A unified soil reaction model for laterally loaded monopiles in soft and stiff clays

Abstract

To develop a unified soil reaction model suitable for laterally loaded monopiles in soft and stiff clays, this paper employs an experimentally validated numerical method to analyze the influence of diameter, embedded length (L), and clay types (soft or stiff) on the soil reaction model, proposing a unified model based on hyperbolic soil reaction curve. This model fully considers the contributions of distributed lateral load, base moment, base shear force, and distributed moment to the lateral resistance.
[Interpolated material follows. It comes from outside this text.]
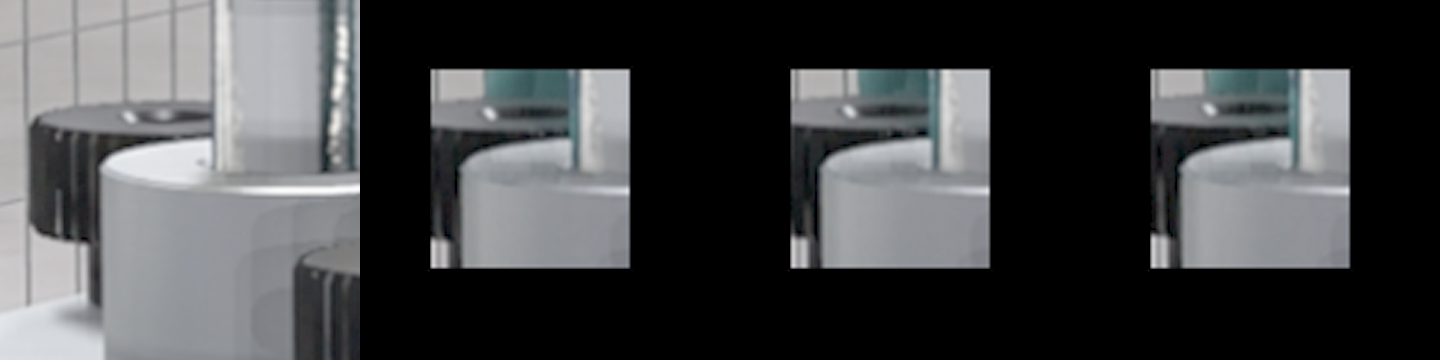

The results of the analysis indicate that the ultimate normalized lateral soil resistance (${\overline{p}}_u$) of soft and stiff clays in the wedge flow zone increases with depth, reaching a peak in the full flow zone with the peak points located around 0.5 L. The maximum of ${\overline{p}}_u$ between soft and stiff clays is positively correlated with the ratio of effective vertical stress to undrained shear strength (${\sigma }_{\text{v}}^{\prime }/s_u$) at the current depth. The ultimate base shear force and base moment for monopiles in soft and stiff clays can also be represented by ${\sigma }_{\text{v}}^{\prime }/s_u$ at the base. Through rigorous validation with centrifuge and field tests, the unified soil reaction model proposed in this paper can accurately predict the response of monopiles in soft and stiff clays.